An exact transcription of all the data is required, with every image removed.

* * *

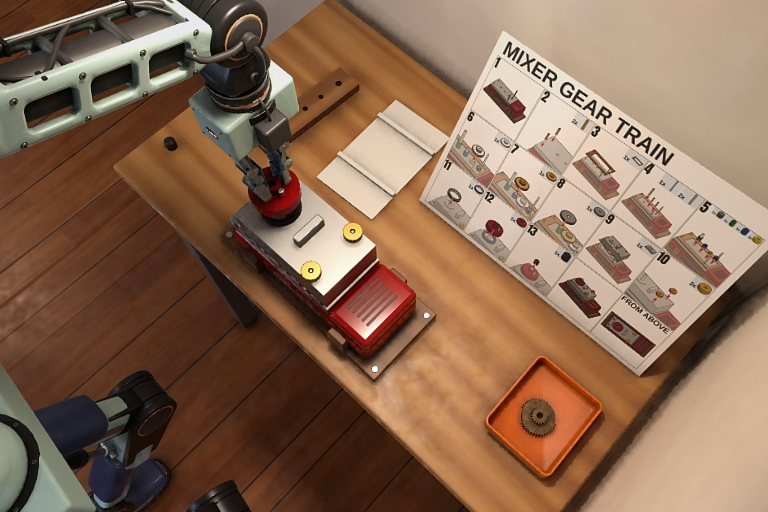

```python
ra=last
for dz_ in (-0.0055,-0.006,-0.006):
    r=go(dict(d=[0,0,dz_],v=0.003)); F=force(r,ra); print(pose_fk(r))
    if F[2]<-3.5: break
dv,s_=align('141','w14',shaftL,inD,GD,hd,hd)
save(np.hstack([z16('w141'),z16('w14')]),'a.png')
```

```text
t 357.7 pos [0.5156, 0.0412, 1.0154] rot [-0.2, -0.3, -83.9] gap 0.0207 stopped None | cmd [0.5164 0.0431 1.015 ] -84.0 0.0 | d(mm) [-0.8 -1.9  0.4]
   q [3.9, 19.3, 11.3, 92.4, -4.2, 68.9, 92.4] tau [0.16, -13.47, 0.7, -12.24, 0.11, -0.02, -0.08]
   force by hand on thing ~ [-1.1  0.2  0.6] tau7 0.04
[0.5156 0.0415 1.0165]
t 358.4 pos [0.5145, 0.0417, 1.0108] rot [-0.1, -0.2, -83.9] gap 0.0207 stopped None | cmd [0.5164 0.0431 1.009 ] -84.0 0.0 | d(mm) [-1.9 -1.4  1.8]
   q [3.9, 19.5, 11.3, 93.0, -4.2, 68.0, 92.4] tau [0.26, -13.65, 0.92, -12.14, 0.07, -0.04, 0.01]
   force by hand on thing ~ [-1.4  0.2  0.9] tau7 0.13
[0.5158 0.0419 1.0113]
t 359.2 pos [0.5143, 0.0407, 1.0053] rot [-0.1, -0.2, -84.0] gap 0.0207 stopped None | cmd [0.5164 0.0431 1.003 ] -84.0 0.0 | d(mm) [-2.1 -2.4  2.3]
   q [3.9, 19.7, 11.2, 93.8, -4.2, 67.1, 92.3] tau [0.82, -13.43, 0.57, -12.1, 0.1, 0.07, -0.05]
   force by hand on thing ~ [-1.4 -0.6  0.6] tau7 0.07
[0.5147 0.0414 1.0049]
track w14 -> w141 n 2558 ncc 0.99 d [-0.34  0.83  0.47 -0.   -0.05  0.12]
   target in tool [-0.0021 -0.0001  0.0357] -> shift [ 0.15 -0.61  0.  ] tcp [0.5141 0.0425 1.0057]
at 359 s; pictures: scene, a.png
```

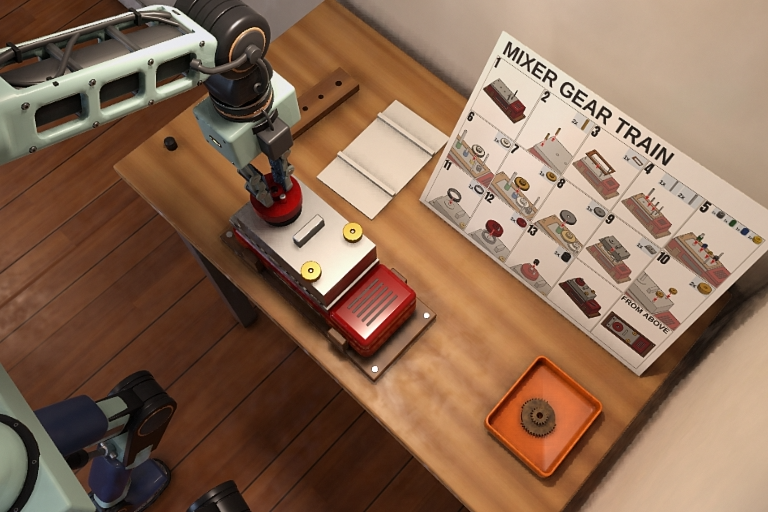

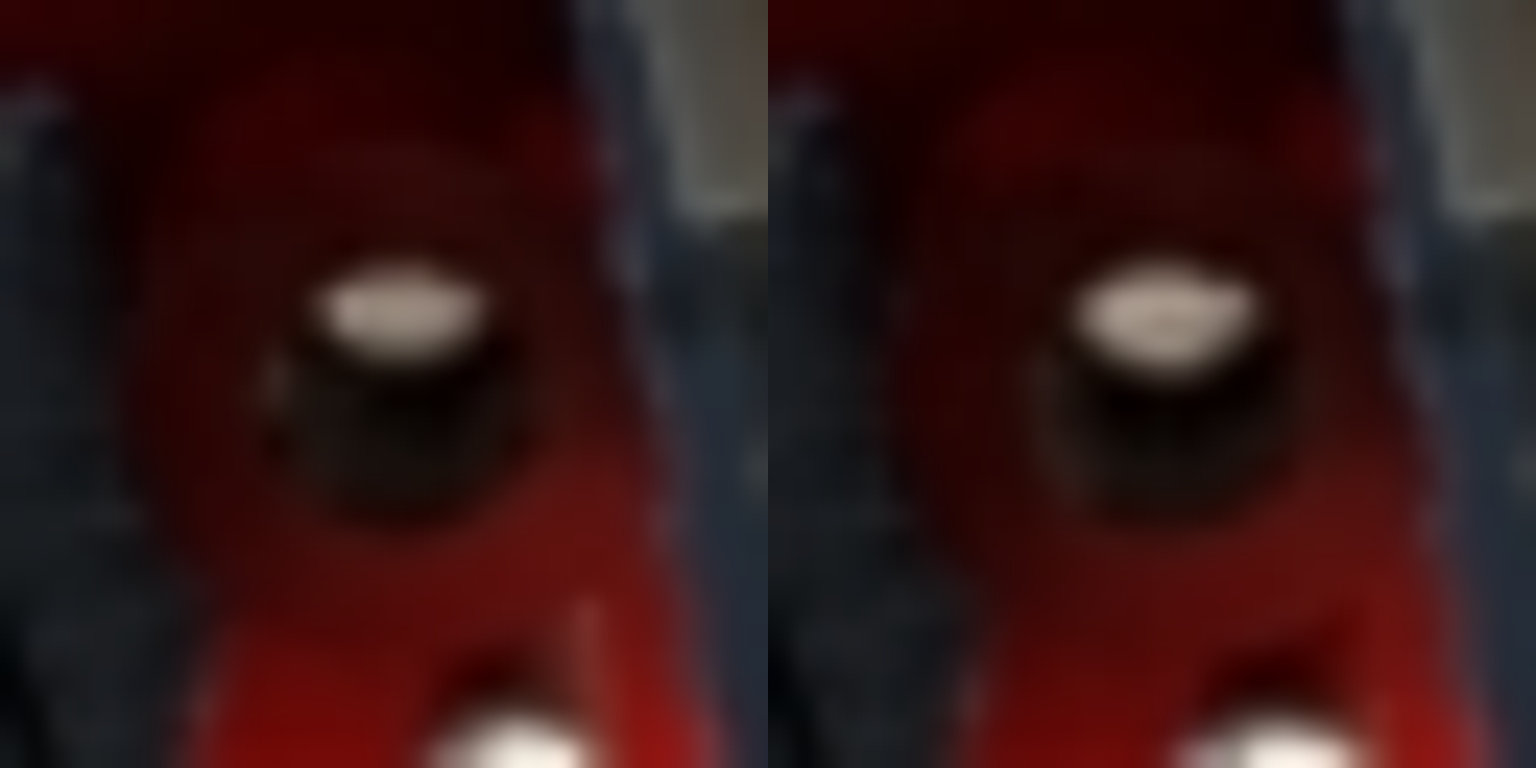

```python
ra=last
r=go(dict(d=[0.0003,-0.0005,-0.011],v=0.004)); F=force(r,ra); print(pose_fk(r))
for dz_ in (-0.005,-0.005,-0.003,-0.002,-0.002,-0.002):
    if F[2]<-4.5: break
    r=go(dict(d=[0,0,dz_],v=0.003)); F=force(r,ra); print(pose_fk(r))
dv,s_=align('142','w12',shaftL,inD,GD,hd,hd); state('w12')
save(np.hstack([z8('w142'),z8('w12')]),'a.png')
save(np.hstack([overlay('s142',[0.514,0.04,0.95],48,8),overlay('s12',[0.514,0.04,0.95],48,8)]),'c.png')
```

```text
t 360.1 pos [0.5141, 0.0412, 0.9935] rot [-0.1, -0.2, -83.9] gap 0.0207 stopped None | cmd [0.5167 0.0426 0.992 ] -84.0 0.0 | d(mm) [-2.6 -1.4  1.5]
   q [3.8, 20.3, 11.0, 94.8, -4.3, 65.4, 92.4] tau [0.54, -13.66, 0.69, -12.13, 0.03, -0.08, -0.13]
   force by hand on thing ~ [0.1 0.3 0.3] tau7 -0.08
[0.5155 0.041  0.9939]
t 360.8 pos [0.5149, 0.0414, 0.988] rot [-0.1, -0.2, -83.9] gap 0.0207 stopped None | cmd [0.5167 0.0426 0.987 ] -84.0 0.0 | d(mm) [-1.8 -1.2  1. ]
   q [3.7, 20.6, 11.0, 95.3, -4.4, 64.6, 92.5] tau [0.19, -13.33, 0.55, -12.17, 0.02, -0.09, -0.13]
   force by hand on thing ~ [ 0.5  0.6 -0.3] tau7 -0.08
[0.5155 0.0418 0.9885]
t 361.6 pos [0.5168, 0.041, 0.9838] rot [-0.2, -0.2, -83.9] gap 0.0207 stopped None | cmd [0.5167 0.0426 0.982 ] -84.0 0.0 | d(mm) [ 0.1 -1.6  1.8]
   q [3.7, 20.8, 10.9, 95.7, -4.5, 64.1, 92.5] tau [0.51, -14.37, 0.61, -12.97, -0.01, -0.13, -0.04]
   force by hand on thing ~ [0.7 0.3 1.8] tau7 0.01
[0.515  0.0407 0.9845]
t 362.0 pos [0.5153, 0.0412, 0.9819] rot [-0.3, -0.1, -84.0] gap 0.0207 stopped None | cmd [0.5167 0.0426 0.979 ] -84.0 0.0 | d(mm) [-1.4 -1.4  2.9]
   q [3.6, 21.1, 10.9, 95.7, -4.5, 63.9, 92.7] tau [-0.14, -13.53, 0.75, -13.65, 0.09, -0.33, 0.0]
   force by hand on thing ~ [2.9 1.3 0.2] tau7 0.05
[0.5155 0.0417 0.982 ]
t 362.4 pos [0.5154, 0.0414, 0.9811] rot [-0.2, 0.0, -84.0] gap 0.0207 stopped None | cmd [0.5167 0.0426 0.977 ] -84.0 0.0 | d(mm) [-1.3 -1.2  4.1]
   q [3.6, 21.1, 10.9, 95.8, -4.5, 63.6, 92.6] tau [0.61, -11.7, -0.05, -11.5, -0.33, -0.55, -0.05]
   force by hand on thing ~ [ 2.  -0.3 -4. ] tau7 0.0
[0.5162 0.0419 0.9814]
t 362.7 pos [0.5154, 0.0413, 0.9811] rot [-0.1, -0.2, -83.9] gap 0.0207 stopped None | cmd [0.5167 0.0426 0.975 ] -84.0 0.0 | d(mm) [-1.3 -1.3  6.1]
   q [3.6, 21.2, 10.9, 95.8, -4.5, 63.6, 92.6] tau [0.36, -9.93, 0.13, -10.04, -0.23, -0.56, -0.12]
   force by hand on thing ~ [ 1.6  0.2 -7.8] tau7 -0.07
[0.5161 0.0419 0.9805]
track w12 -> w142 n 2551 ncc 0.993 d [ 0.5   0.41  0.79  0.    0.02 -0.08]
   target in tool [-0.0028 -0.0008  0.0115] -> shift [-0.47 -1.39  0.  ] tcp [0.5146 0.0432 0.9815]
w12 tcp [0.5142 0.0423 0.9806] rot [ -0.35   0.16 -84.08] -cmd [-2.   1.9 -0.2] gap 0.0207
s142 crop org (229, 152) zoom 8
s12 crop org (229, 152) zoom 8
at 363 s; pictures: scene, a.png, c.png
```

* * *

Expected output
```python
ra=last
for dz_ in (-0.0055,-0.006,-0.006):
    r=go(dict(d=[0,0,dz_],v=0.003)); F=force(r,ra); print(pose_fk(r))
    if F[2]<-3.5: break
dv,s_=align('141','w14',shaftL,inD,GD,hd,hd)
save(np.hstack([z16('w141'),z16('w14')]),'a.png')
```

```text
t 357.7 pos [0.5156, 0.0412, 1.0154] rot [-0.2, -0.3, -83.9] gap 0.0207 stopped None | cmd [0.5164 0.0431 1.015 ] -84.0 0.0 | d(mm) [-0.8 -1.9  0.4]
   q [3.9, 19.3, 11.3, 92.4, -4.2, 68.9, 92.4] tau [0.16, -13.47, 0.7, -12.24, 0.11, -0.02, -0.08]
   force by hand on thing ~ [-1.1  0.2  0.6] tau7 0.04
[0.5156 0.0415 1.0165]
t 358.4 pos [0.5145, 0.0417, 1.0108] rot [-0.1, -0.2, -83.9] gap 0.0207 stopped None | cmd [0.5164 0.0431 1.009 ] -84.0 0.0 | d(mm) [-1.9 -1.4  1.8]
   q [3.9, 19.5, 11.3, 93.0, -4.2, 68.0, 92.4] tau [0.26, -13.65, 0.92, -12.14, 0.07, -0.04, 0.01]
   force by hand on thing ~ [-1.4  0.2  0.9] tau7 0.13
[0.5158 0.0419 1.0113]
t 359.2 pos [0.5143, 0.0407, 1.0053] rot [-0.1, -0.2, -84.0] gap 0.0207 stopped None | cmd [0.5164 0.0431 1.003 ] -84.0 0.0 | d(mm) [-2.1 -2.4  2.3]
   q [3.9, 19.7, 11.2, 93.8, -4.2, 67.1, 92.3] tau [0.82, -13.43, 0.57, -12.1, 0.1, 0.07, -0.05]
   force by hand on thing ~ [-1.4 -0.6  0.6] tau7 0.07
[0.5147 0.0414 1.0049]
track w14 -> w141 n 2558 ncc 0.99 d [-0.34  0.83  0.47 -0.   -0.05  0.12]
   target in tool [-0.0021 -0.0001  0.0357] -> shift [ 0.15 -0.61  0.  ] tcp [0.5141 0.0425 1.0057]
at 359 s; pictures: scene, a.png
```



```python
ra=last
r=go(dict(d=[0.0003,-0.0005,-0.011],v=0.004)); F=force(r,ra); print(pose_fk(r))
for dz_ in (-0.005,-0.005,-0.003,-0.002,-0.002,-0.002):
    if F[2]<-4.5: break
    r=go(dict(d=[0,0,dz_],v=0.003)); F=force(r,ra); print(pose_fk(r))
dv,s_=align('142','w12',shaftL,inD,GD,hd,hd); state('w12')
save(np.hstack([z8('w142'),z8('w12')]),'a.png')
save(np.hstack([overlay('s142',[0.514,0.04,0.95],48,8),overlay('s12',[0.514,0.04,0.95],48,8)]),'c.png')
```

```text
t 360.1 pos [0.5141, 0.0412, 0.9935] rot [-0.1, -0.2, -83.9] gap 0.0207 stopped None | cmd [0.5167 0.0426 0.992 ] -84.0 0.0 | d(mm) [-2.6 -1.4  1.5]
   q [3.8, 20.3, 11.0, 94.8, -4.3, 65.4, 92.4] tau [0.54, -13.66, 0.69, -12.13, 0.03, -0.08, -0.13]
   force by hand on thing ~ [0.1 0.3 0.3] tau7 -0.08
[0.5155 0.041  0.9939]
t 360.8 pos [0.5149, 0.0414, 0.988] rot [-0.1, -0.2, -83.9] gap 0.0207 stopped None | cmd [0.5167 0.0426 0.987 ] -84.0 0.0 | d(mm) [-1.8 -1.2  1. ]
   q [3.7, 20.6, 11.0, 95.3, -4.4, 64.6, 92.5] tau [0.19, -13.33, 0.55, -12.17, 0.02, -0.09, -0.13]
   force by hand on thing ~ [ 0.5  0.6 -0.3] tau7 -0.08
[0.5155 0.0418 0.9885]
t 361.6 pos [0.5168, 0.041, 0.9838] rot [-0.2, -0.2, -83.9] gap 0.0207 stopped None | cmd [0.5167 0.0426 0.982 ] -84.0 0.0 | d(mm) [ 0.1 -1.6  1.8]
   q [3.7, 20.8, 10.9, 95.7, -4.5, 64.1, 92.5] tau [0.51, -14.37, 0.61, -12.97, -0.01, -0.13, -0.04]
   force by hand on thing ~ [0.7 0.3 1.8] tau7 0.01
[0.515  0.0407 0.9845]
t 362.0 pos [0.5153, 0.0412, 0.9819] rot [-0.3, -0.1, -84.0] gap 0.0207 stopped None | cmd [0.5167 0.0426 0.979 ] -84.0 0.0 | d(mm) [-1.4 -1.4  2.9]
   q [3.6, 21.1, 10.9, 95.7, -4.5, 63.9, 92.7] tau [-0.14, -13.53, 0.75, -13.65, 0.09, -0.33, 0.0]
   force by hand on thing ~ [2.9 1.3 0.2] tau7 0.05
[0.5155 0.0417 0.982 ]
t 362.4 pos [0.5154, 0.0414, 0.9811] rot [-0.2, 0.0, -84.0] gap 0.0207 stopped None | cmd [0.5167 0.0426 0.977 ] -84.0 0.0 | d(mm) [-1.3 -1.2  4.1]
   q [3.6, 21.1, 10.9, 95.8, -4.5, 63.6, 92.6] tau [0.61, -11.7, -0.05, -11.5, -0.33, -0.55, -0.05]
   force by hand on thing ~ [ 2.  -0.3 -4. ] tau7 0.0
[0.5162 0.0419 0.9814]
t 362.7 pos [0.5154, 0.0413, 0.9811] rot [-0.1, -0.2, -83.9] gap 0.0207 stopped None | cmd [0.5167 0.0426 0.975 ] -84.0 0.0 | d(mm) [-1.3 -1.3  6.1]
   q [3.6, 21.2, 10.9, 95.8, -4.5, 63.6, 92.6] tau [0.36, -9.93, 0.13, -10.04, -0.23, -0.56, -0.12]
   force by hand on thing ~ [ 1.6  0.2 -7.8] tau7 -0.07
[0.5161 0.0419 0.9805]
track w12 -> w142 n 2551 ncc 0.993 d [ 0.5   0.41  0.79  0.    0.02 -0.08]
   target in tool [-0.0028 -0.0008  0.0115] -> shift [-0.47 -1.39  0.  ] tcp [0.5146 0.0432 0.9815]
w12 tcp [0.5142 0.0423 0.9806] rot [ -0.35   0.16 -84.08] -cmd [-2.   1.9 -0.2] gap 0.0207
s142 crop org (229, 152) zoom 8
s12 crop org (229, 152) zoom 8
at 363 s; pictures: scene, a.png, c.png
```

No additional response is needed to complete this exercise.